Highest point
- Elevation: 435 m (1,427 ft)
- Prominence: 80 m (260 ft)
- Coordinates: 42°49′48″S 147°23′10″E﻿ / ﻿42.83°S 147.386°E

Geography
- Location: Tasmania, Australia
- Parent range: Meehan Range

Geology
- Mountain type: Jurassic
- Rock type: Dolerite

Climbing
- Easiest route: Bushwalk

= Flagstaff Hill, Tasmania =

Mountain in Tasmania, Australia

Flagstaff Hill is the highest peak within the Meehan Range in southeastern Tasmania, Australia, situated on the eastern shore of the island's capital, Hobart. It rises to an elevation of 435 m above sea level. Despite its name, "Flagstaff Hill" is a misnomer, as a mountain is typically defined as a landform that rises at least 300 m above the surrounding terrain.

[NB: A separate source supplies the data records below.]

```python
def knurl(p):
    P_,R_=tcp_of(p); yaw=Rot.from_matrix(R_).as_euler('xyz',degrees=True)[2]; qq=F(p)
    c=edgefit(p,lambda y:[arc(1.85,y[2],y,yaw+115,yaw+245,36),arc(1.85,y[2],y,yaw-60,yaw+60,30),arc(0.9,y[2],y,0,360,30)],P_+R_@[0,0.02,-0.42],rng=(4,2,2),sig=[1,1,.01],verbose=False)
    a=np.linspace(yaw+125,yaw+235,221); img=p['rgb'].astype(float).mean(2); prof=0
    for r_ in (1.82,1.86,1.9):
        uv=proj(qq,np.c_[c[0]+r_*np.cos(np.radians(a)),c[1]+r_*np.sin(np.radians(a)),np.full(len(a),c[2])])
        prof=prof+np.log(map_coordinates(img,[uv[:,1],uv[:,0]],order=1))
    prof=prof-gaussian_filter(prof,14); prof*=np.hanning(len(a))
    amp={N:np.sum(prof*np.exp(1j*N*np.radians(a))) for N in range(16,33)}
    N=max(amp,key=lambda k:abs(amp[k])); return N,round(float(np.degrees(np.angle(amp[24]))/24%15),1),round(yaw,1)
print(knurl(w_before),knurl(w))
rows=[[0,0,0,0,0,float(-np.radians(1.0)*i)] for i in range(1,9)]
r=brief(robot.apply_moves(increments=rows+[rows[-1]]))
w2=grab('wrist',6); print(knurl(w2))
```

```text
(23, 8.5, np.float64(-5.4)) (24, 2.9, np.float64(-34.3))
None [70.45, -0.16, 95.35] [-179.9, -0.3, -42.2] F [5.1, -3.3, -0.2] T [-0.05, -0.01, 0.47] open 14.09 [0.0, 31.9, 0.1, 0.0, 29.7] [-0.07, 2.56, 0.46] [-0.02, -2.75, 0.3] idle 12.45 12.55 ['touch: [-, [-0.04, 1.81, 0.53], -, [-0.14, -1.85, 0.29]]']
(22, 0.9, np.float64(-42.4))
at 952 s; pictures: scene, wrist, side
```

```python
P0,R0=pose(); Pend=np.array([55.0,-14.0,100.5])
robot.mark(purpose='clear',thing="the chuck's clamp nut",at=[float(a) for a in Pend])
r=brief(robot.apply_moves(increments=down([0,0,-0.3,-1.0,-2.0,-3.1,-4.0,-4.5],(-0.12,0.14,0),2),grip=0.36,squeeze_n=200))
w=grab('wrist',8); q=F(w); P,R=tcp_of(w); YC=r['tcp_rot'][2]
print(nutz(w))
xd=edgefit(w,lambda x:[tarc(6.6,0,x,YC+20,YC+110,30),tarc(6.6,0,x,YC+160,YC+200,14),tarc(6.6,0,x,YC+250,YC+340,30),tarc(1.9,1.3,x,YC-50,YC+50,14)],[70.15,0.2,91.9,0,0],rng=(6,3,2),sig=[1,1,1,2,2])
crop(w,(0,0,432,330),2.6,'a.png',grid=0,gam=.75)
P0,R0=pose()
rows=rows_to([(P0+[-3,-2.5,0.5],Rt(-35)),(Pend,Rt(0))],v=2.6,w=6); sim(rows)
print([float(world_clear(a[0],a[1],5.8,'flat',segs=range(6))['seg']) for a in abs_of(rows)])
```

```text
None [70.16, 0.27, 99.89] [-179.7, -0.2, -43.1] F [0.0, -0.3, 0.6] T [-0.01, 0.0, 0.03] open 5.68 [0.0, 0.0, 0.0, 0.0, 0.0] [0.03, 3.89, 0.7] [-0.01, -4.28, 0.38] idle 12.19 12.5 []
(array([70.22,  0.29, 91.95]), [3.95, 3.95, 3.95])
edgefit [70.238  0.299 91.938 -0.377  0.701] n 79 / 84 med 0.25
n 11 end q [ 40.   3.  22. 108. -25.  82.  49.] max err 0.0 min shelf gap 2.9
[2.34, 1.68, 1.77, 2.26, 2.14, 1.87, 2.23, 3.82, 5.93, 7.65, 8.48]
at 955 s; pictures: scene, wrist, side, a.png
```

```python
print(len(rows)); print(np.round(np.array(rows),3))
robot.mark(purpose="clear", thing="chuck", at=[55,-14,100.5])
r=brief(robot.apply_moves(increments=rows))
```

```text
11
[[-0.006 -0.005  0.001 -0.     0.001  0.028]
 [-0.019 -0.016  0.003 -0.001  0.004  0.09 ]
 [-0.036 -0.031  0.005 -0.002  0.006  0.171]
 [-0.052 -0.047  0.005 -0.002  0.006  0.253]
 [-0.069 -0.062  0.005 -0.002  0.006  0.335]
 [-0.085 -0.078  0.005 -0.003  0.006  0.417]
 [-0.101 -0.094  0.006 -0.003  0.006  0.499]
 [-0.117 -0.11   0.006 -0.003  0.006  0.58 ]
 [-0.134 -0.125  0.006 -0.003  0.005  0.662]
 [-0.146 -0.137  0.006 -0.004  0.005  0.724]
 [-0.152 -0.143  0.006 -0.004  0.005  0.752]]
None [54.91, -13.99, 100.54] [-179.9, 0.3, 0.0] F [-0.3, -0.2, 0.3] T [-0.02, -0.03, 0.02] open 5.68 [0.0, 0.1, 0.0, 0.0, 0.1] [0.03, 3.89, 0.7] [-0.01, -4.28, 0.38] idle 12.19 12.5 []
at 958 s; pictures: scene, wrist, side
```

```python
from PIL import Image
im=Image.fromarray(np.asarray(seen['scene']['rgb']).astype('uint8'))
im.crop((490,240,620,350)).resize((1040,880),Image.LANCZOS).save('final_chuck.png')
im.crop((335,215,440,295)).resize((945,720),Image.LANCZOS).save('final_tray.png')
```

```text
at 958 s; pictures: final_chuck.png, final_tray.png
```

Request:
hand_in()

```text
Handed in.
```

With a prominence of 80 m and a central location within the Meehan Range Nature Recreation Area, Flagstaff Hill serves as a prominent landmark on Hobart's eastern shore.

== History ==
The name "Flagstaff Hill" is thought to derive from its historical use as a signalling or lookout point, leveraging its elevated position overlooking the River Derwent. During the mid-20th century, areas surrounding the hill were used for military training and operations.

Flagstaff Hill and the Meehan Range were heavily affected by bushfire in 2006. The fire, driven by strong winds and dry conditions, threatened nearby suburbs, including Flagstaff Gully, Lindisfarne, and Geilston Bay. Over 40 firefighting crews were deployed, and a change in wind direction helped protect residential areas. The fire caused significant environmental damage, burning through bushland and impacting wildlife within the range.

== Geography ==
Flagstaff Hill is located northeast of Hobart in the City of Clarence, approximately 10 km from the city centre. The hill is surrounded by bushland within the Meehan Range Nature Recreation Area, a protected reserve managed by the Tasmania Parks and Wildlife Service. The range runs parallel to the eastern shore of the River Derwent, and Flagstaff Hill provides a vantage point with views of the river, Hobart, and surrounding valleys.

Flagstaff Hill is part of a network of ridges and peaks within the Meehan Range, including nearby landmarks such as Mount Direction and Gunners Quoin.

== Geology ==
Flagstaff Hill is composed of Jurassic dolerite, a dense, coarse-grained igneous rock that formed approximately 165 million years ago during a period of volcanic and tectonic activity. The dolerite intrusions that define the hill were shaped by erosion and weathering over millions of years, resulting in the hill's rounded profile. The geology of Flagstaff Hill is consistent with that of the Meehan Range, which features a mix of dolerite cliffs, sedimentary layers, and occasional basalt outcrops.

== Environment ==
Flagstaff Hill supports a variety of flora and fauna, with its bushland habitat playing an important role in the Meehan Range's ecosystem. Eucalyptus forests and heathlands dominate the vegetation, providing habitat for marsupials, reptiles, and bird species. The broader Meehan Range is part of the South-east Tasmania Important Bird Area, recognised for its conservation value to woodland birds, including the swift parrot and forty-spotted pardalote.

== Recreation ==
Flagstaff Hill is part of the Meehan Range Nature Recreation Area, which provides opportunities for outdoor activities. The reserve includes walking trails that lead to the summit and other parts of the range. These trails are used for recreational purposes such as bushwalking, birdwatching, and nature observation.

The hill is also a key feature of the Clarence Mountain Bike Park, located within the range. This facility includes a network of trails catering to various skill levels, with routes designed for beginner, intermediate, and advanced riders. Notable trails include the Jack Jumper Jumps Trail, an advanced track featuring technical jumps and features.

== Access ==
Flagstaff Hill is accessible via several main roads and walking trails leading to the summit. The primary vehicular access routes are the Tasman Highway (A3) and the East Derwent Highway (B32), with turn-offs onto local roads such as Flagstaff Gully Road, which provide access to the lower slopes of Flagstaff Hill.